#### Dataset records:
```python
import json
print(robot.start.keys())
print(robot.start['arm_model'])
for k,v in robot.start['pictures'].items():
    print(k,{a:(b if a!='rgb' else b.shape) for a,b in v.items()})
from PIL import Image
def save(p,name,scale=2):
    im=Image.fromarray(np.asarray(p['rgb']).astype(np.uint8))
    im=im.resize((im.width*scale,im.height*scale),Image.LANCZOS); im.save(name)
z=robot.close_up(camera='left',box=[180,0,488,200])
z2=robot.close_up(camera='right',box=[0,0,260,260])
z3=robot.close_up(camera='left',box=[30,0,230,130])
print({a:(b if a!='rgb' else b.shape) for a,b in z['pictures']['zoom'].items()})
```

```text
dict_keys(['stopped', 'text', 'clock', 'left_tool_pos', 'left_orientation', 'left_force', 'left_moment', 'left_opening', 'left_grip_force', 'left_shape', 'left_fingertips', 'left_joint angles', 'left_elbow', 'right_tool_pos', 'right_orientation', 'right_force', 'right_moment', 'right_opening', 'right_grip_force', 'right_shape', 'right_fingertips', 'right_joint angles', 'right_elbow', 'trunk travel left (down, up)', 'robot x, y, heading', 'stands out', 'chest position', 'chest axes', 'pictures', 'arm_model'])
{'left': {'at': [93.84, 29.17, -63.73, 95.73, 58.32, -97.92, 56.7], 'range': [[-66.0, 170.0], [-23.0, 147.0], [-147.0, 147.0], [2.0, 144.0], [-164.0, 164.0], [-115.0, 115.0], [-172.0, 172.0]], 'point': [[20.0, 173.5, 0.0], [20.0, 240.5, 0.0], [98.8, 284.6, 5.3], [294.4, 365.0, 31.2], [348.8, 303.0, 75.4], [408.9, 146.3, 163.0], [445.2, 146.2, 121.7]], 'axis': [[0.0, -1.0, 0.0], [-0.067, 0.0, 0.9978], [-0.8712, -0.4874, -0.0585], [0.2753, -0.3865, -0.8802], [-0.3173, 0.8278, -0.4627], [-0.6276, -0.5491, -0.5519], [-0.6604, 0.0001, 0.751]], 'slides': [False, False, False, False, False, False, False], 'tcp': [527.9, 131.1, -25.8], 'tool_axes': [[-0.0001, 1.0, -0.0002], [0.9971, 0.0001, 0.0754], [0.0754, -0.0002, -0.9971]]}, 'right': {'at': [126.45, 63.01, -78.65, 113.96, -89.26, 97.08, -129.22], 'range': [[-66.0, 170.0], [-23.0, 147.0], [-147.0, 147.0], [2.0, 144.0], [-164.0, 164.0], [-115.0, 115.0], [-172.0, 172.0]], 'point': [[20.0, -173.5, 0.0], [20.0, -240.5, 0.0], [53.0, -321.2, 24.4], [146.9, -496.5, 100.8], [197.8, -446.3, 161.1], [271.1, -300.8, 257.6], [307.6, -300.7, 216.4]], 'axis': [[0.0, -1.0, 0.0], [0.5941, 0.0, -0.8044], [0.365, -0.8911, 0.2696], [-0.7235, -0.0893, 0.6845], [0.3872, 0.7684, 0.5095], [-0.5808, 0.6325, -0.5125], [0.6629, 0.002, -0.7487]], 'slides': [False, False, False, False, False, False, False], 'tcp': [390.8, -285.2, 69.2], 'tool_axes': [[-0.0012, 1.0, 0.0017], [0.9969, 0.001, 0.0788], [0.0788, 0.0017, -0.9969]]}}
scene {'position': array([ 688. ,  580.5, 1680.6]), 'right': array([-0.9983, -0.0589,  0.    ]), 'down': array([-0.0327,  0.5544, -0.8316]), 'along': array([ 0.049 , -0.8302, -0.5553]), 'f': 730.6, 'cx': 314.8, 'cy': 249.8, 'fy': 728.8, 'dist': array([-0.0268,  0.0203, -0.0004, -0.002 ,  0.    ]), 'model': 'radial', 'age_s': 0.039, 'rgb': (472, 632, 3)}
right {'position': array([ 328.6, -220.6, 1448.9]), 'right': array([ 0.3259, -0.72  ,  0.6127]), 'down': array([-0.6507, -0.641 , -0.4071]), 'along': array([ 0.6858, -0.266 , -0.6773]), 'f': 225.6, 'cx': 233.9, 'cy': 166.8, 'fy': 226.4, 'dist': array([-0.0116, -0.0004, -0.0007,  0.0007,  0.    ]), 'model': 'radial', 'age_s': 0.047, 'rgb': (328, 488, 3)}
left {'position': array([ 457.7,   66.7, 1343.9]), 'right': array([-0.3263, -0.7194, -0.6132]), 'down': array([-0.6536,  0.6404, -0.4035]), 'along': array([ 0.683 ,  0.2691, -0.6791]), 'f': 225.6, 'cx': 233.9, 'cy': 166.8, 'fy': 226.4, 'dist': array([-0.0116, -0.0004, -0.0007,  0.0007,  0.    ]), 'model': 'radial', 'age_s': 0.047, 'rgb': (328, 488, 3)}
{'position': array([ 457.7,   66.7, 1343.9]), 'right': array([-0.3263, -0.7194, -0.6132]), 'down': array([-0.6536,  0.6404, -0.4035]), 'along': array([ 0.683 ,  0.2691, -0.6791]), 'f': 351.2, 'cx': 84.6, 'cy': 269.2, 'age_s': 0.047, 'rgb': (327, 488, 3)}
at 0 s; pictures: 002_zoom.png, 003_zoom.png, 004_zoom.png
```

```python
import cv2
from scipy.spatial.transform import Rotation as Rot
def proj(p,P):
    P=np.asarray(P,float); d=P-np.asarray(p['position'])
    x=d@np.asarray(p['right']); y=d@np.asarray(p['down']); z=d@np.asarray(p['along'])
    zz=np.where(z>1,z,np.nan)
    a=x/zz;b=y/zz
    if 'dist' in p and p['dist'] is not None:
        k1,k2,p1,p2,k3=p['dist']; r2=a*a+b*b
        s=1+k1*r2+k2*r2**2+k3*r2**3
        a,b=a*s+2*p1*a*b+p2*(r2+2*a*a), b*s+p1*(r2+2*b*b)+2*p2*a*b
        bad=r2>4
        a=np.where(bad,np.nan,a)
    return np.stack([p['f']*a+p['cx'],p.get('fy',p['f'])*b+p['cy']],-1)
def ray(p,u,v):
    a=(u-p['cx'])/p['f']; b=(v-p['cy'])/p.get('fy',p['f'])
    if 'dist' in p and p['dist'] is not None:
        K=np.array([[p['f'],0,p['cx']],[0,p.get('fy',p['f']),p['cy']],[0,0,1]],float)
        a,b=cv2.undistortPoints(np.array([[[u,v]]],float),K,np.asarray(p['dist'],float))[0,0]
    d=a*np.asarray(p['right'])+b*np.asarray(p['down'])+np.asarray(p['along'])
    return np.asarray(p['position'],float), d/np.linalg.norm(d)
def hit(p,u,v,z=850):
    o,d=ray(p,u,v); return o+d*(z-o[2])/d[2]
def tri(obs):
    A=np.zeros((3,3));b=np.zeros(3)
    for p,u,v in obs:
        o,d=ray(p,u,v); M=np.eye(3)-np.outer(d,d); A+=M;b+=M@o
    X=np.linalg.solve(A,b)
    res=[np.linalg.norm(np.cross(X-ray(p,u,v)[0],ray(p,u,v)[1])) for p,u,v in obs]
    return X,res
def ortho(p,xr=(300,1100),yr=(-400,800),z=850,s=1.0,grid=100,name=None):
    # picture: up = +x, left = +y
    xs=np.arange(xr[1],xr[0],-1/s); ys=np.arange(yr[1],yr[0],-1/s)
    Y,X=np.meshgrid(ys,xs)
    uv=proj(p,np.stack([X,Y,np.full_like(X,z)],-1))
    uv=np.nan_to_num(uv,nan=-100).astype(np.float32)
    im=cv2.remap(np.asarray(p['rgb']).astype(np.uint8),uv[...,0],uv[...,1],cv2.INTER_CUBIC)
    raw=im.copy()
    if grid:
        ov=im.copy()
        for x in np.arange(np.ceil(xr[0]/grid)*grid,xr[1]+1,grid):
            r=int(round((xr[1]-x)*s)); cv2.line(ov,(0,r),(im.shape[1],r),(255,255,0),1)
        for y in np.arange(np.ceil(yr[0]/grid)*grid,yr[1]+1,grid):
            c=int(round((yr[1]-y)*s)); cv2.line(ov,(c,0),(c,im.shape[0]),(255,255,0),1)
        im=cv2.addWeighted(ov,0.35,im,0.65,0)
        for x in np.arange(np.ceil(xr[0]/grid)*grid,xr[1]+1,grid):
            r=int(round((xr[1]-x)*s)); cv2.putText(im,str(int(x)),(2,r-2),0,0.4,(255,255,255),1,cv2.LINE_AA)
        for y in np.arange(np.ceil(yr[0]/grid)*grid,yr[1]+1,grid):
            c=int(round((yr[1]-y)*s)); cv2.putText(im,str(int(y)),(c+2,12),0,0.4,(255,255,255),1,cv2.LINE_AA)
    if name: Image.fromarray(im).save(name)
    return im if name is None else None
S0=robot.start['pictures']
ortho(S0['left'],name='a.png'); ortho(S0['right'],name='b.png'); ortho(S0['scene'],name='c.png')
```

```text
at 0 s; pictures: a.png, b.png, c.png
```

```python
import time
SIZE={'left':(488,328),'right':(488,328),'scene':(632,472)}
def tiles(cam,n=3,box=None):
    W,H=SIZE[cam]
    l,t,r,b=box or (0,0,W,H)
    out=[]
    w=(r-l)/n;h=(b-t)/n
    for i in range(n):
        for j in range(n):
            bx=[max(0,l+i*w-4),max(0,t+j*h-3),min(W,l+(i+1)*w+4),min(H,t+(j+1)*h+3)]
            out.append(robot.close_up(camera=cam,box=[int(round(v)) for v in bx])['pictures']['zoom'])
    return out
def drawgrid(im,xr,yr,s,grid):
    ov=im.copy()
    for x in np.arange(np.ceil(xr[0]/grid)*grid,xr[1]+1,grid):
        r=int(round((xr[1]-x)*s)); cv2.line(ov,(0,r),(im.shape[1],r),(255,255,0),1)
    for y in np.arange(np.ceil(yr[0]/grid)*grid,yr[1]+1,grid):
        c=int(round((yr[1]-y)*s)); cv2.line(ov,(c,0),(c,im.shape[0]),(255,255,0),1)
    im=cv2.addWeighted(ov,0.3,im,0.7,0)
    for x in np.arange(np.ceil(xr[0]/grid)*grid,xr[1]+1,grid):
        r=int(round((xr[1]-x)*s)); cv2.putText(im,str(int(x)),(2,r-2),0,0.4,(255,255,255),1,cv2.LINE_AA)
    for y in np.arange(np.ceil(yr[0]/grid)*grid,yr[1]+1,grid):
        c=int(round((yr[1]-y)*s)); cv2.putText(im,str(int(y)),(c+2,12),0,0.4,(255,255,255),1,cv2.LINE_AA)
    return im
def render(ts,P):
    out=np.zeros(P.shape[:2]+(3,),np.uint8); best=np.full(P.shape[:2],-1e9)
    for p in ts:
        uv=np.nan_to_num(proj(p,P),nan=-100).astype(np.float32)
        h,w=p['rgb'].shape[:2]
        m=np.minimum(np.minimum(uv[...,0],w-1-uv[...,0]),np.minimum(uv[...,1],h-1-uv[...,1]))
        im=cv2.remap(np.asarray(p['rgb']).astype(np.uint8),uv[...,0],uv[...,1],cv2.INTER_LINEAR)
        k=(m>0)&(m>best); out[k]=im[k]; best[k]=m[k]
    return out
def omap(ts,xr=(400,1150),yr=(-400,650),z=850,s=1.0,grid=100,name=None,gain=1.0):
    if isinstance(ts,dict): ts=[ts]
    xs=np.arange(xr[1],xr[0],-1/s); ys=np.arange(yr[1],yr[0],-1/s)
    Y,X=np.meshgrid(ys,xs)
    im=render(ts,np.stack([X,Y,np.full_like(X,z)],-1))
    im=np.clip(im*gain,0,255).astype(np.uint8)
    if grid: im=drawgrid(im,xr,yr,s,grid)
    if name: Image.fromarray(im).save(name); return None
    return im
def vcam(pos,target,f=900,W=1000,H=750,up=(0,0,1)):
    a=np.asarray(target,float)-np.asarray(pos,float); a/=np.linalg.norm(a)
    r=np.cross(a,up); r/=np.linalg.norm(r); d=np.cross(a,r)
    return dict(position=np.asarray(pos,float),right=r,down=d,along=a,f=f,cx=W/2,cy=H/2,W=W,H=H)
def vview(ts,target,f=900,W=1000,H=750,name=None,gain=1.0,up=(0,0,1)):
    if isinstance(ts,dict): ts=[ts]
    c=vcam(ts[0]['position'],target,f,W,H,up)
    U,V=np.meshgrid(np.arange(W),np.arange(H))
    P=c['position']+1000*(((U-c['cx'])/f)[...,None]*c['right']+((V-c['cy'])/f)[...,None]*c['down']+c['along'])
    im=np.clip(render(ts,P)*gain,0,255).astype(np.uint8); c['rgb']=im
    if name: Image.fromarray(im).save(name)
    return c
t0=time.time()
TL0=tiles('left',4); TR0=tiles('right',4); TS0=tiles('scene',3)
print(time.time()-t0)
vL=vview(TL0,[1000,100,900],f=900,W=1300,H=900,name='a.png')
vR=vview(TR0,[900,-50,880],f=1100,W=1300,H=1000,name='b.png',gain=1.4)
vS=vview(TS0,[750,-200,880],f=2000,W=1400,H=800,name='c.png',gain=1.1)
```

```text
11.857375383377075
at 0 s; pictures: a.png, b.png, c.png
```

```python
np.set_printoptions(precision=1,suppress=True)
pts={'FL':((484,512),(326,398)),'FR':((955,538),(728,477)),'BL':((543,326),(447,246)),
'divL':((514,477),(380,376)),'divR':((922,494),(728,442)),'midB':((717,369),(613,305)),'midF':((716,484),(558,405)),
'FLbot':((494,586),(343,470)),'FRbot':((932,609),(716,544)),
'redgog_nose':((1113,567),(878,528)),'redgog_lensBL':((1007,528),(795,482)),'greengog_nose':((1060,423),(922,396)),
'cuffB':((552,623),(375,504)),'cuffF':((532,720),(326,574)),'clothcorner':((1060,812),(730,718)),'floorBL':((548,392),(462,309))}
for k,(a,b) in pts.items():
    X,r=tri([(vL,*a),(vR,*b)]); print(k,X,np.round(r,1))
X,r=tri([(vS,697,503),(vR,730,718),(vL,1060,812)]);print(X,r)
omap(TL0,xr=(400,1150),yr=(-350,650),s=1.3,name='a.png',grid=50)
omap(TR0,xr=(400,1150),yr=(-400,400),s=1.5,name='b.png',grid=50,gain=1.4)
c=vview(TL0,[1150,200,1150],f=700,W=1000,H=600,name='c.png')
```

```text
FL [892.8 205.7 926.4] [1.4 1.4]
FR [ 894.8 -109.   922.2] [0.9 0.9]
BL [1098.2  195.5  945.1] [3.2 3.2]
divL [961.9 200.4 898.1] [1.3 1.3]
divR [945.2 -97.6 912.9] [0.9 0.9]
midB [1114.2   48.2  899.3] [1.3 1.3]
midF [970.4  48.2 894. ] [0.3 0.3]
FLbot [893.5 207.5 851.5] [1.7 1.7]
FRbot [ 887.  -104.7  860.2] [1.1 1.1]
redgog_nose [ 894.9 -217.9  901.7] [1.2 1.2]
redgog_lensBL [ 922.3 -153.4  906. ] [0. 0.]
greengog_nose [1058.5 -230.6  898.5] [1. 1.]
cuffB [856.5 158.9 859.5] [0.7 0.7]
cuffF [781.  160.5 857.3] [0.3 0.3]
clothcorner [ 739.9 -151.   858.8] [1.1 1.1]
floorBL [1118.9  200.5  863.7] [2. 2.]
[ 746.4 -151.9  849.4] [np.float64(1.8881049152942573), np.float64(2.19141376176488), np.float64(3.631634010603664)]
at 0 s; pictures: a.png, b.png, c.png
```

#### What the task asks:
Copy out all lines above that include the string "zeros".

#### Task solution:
    A=np.zeros((3,3));b=np.zeros(3)
    out=np.zeros(P.shape[:2]+(3,),np.uint8); best=np.full(P.shape[:2],-1e9)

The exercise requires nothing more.